Net interest income increased $563,000, or 2.7%, during the three months ended

March 31, 2022 compared to the three months ended March 31, 2021. Excluding the

one-time accelerated debt issuance costs, net interest income grew by 3.8%

compared to the prior year period. The increase in net interest income reflected

an increase in average gross loans and leases and a decrease in interest

expense, partially offset by a decrease in the yield on average interest-earning

assets and reduction in fees in lieu of interest. Fees in lieu of interest,

which can vary from quarter to quarter, totaled $1.3 million for the three

months ended March 31, 2022, compared to $3.1 million for the same period in

2021. Excluding fees in lieu of interest and interest income from PPP loans in

both periods of comparison, and the aforementioned accelerated debt issuance

costs, net interest income increased $3.1 million, or 18.3%. Average gross loans

and leases for the three months ended March 31, 2022 increased $61.7 million, or

2.8%, compared to the three months ended March 31, 2021. Excluding net PPP

loans, average gross loans and leases for the three months ended March 31, 2022

increased $283.0 million, or 14.6%, compared to the three months ended March 31,

2021.

The yield on average loans and leases for the three months ended March 31,

2022 was 4.11%, compared to 4.18% for the three months ended March 31, 2021.

Excluding the impact of loan fees in lieu of interest and PPP loan interest

income, the yield on average loans and leases excluding net PPP loans for the

three months ended March 31, 2022 was 3.91%, compared to 3.94% for the three

months ended March 31, 2021. Similarly, the yield on average interest-earning

assets for the three months ended March 31, 2022 measured 3.84%, compared to

3.93% three months ended March 31, 2021. Excluding loan fees in lieu of interest

and PPP loan interest income, the yield on average interest-earning assets

excluding net PPP loans for the three months ended March 31, 2022 was 3.66%,

compared to 3.69% for the three months ended March 31, 2021. The decline in

yields for both periods of comparison was primarily due to the renewal of

fixed-rate loans and reinvestment of cash flows from the securities portfolio at

historically low interest rates.

The average rate paid on total interest-bearing liabilities for the three

months ended March 31, 2022 decreased to 0.62% from 0.65% for the three months

ended March 31, 2021. Total interest-bearing liabilities include

interest-bearing deposits, federal funds purchased, FHLB advances, subordinated

and junior subordinated notes payable, and other borrowings. The average rate

paid declined as the Corporation maintained low deposit rates over the period of

comparison and renewed maturing FHLB advances at historically low fixed rates.

In addition to the reduction in deposit rates and FHLB advance renewals, average

wholesale deposits, which are typically longer duration and therefore a higher

cost funding source than in-market deposits, decreased $150.5 million, or 90.3%.

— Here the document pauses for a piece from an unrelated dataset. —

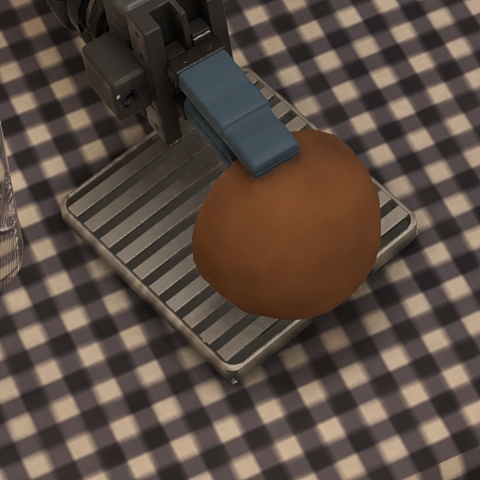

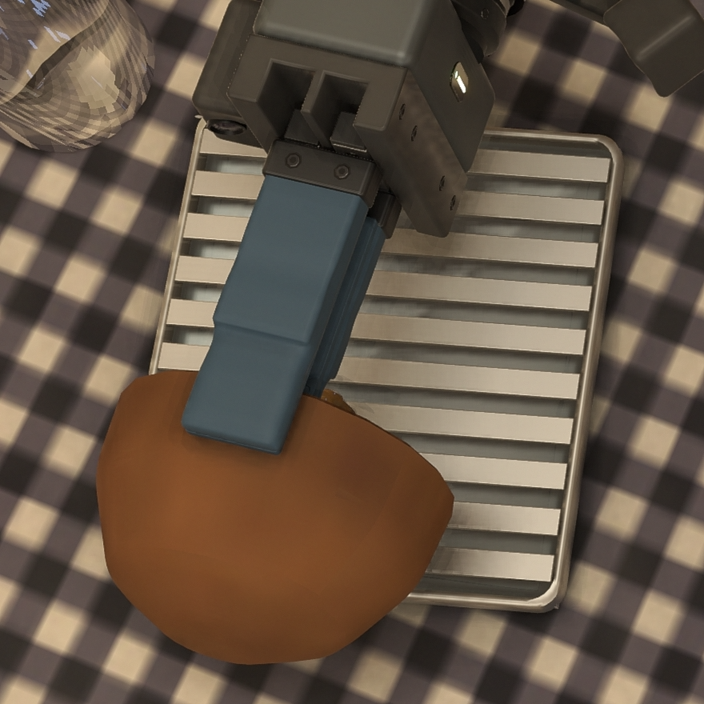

Net interest margin decreased five basis points to 3.39% for the three

months ended March 31, 2022, compared to 3.44% for the three months ended

March 31, 2021. Adjusted net interest margin measured 3.24% for the three months

ended March 31, 2022, compared to 3.20% for the three months ended March 31,

2021. Adjusted net interest margin is a non-GAAP measure representing net

interest income excluding the fees in lieu of interest and other recurring but

volatile components of net interest margin divided by average interest-earning

assets less average net PPP loans, if any, and other recurring but volatile

components of average interest-earning assets. The increase in adjusted net

interest margin was primarily due to a decrease in the average rate paid on

total bank funding driven by in-market deposit growth, partially offset by a

decrease in the average yield on loans and leases receivable. Excluding the

one-time accelerated debt issuance amortization costs, adjusted net interest

margin was 3.28%.

Management believes its success in growing in-market deposits, disciplined

loan pricing, and increased production in existing higher-yielding specialized

lending lines of business will allow the Corporation to achieve a net interest

margin of at least 3.50%, on average, over the long-term. However, the

collection of loan fees in lieu of interest is an expected source of volatility

to quarterly net interest income and net interest margin. Net interest margin

may also experience volatility due to events such as the collection of interest

on loans previously in non-accrual status or the accumulation of significant

short-term deposit inflows. The Corporation continues to maintain an

asset-sensitive balance sheet and ended the quarter appropriately positioned for

net interest income to benefit from rising short-term interest rates.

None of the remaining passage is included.